In “Battle Royal,” the nameless Narrator is haunted by his grandfather’s dying words, when he tells his son “keep up the good fight…our life is a war and I have been a traitor all my born days…Live with your head in the lion’s mouth, I want you to overcome ‘em with yeses, undermine ‘em with grins, agree ‘em to death and destruction… (389).” The Narrator absorbs these words and carries them with him as he works his way through school and eventually gives a speech at his high school graduation, a speech on the importance of humility in the modern world. But as he carries on the legacy bestowed upon him by his grandfather, so to must he carry the guilt as he recalls his grandfather’s naming of this lifestyle as “treachery” to the colored people (389).

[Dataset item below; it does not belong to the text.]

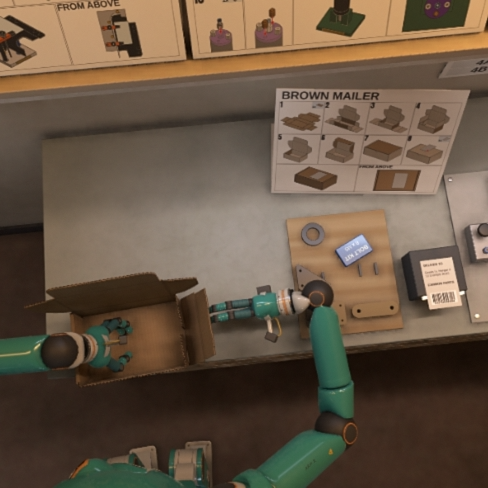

In “The Man Who Was Almost a Man,” the young boy Dave falls into a trap of similar circumstances as he carries with him the pokes, prods, and criticisms of his peers, eager to exert power over them through any means possible in order to gain some respect as he begins to plot: “Them [black men] can’t understand nothing. One of these days he was going to get a gun and practice shooting then they couldn’t talk to him as though he were a little boy.” (1401). Both of these young men feel driven by their inability to control their lives, but find inspiration through alternative measures, with Dave it is a gun and with the Nameless Narrator, a speech rooted from his grandfather’s wisdom.

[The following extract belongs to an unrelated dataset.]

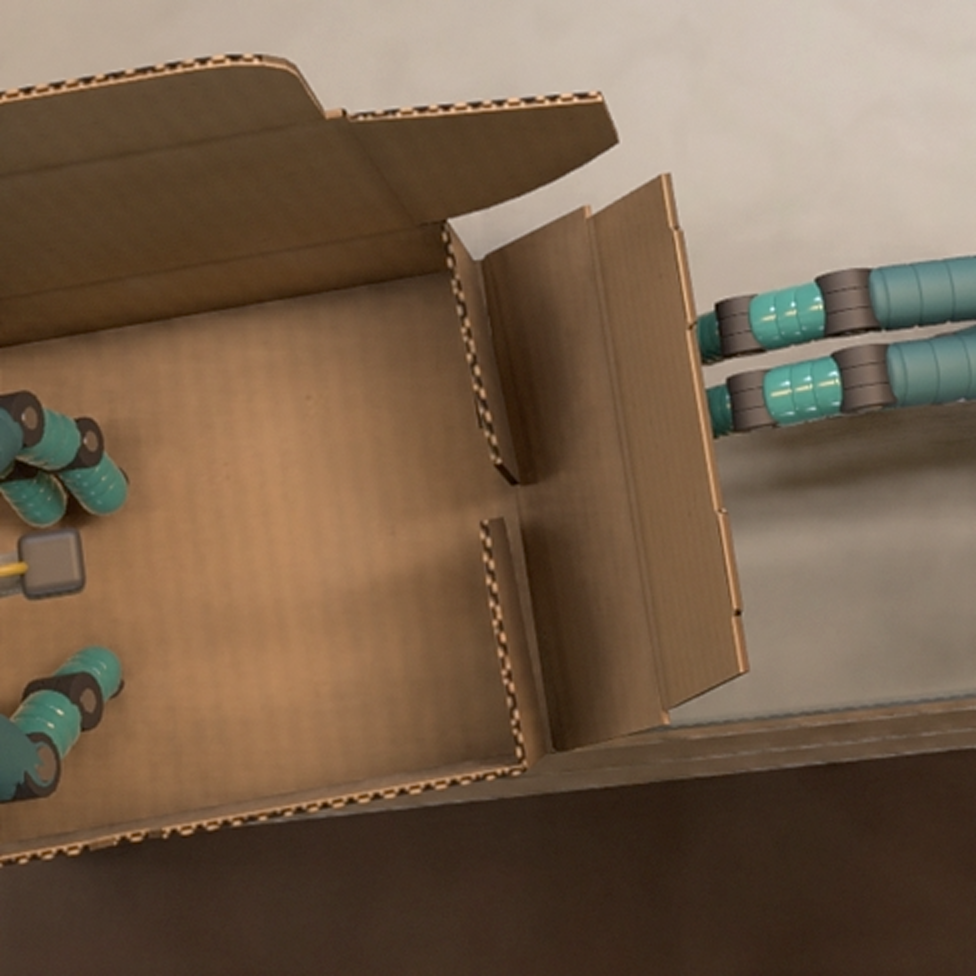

When observing the actions and reactions of the men, they both seem to share the fallacy of taking the easy road out. With Dave, the gun is a way to force respect, showing us that he is really still just a boy at heart who has yet to learn that respect must be earned. He finalizes his youth by escaping his penance and leaving behind his responsibilities. Instead of learning to become a man by owning up to his mistakes, he flees from them and leaves his family behind to pay for what he has done.

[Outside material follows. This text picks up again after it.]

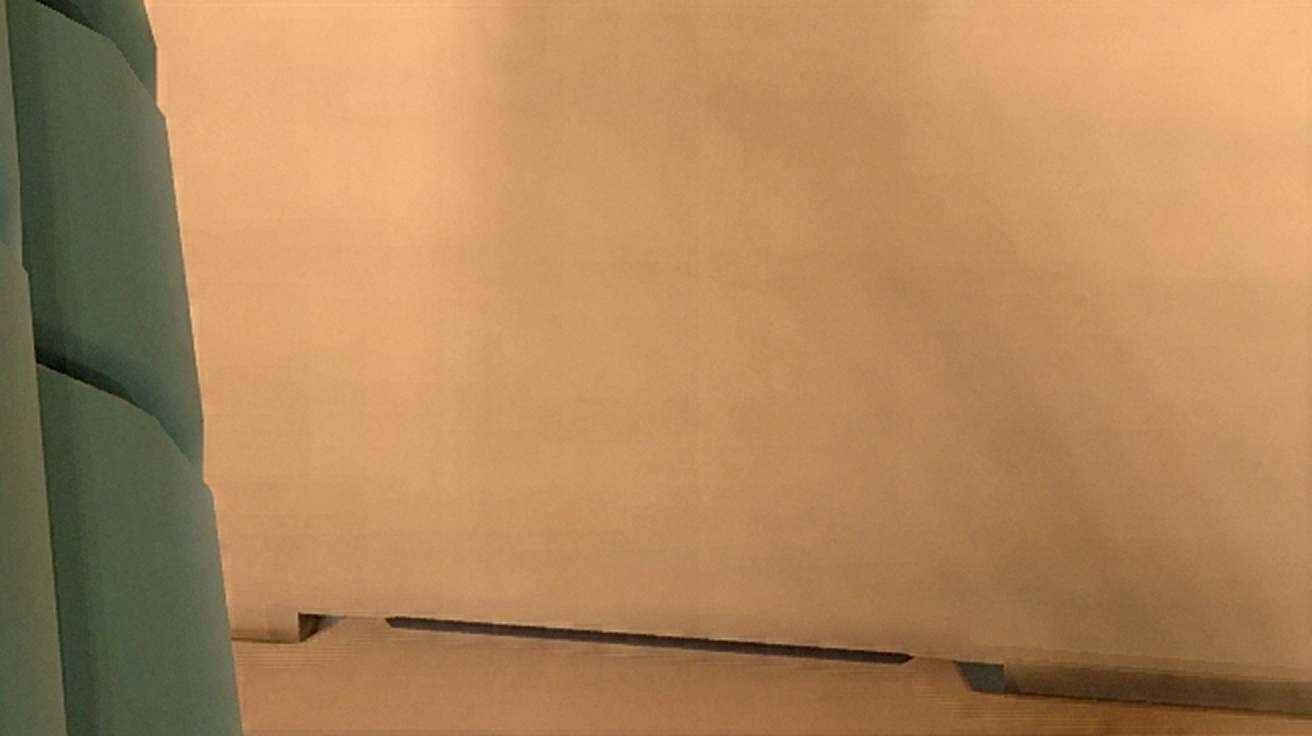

The Nameless Narrator from “Battle Royal” on the other hand wants to obtain his place on high by delivering his speech to the respected people of the town, but must first survive the “last man standing” smoker that he was tricked into participating in with nine other black men. These black men fight not for power or greed, but for the respect of their white peers. They assault the Narrator whose speech is centered on giving a lesson in humility, beating into him the true meaning of his grandfather’s dying words. When he is finally given the chance to speak in front of the men, they award him with a free ride to college and a suitcase to keep him in line. They support him not for his educational prowess, but for understanding that he must submit to the white dominancy, and support him in teaching the members of his race how to respect higher authority. In doing this, he too becomes a traitor and spy against his people, the black men and women who are trying to establish an independent foothold in society.

Both of these stories seem to follow a similar theme as the boys struggle in their longstanding quests to prove themselves. With Dave, he lies throughout the story in order to achieve the gun that he desires, telling his mother “Aw, ma, Ah just stopped down the road t talk wid the boys. (1402).” After this lie, he continues to lie over and over so that he can get his chance at using the gun and becoming a respected man, even going so far as to lie to his boss before accidentally shooting his mule. His lies symbolize his youthfulness and how easily he makes mistakes, but most importantly, they make it astoundingly clear that he has long to go before he truly reaches adulthood.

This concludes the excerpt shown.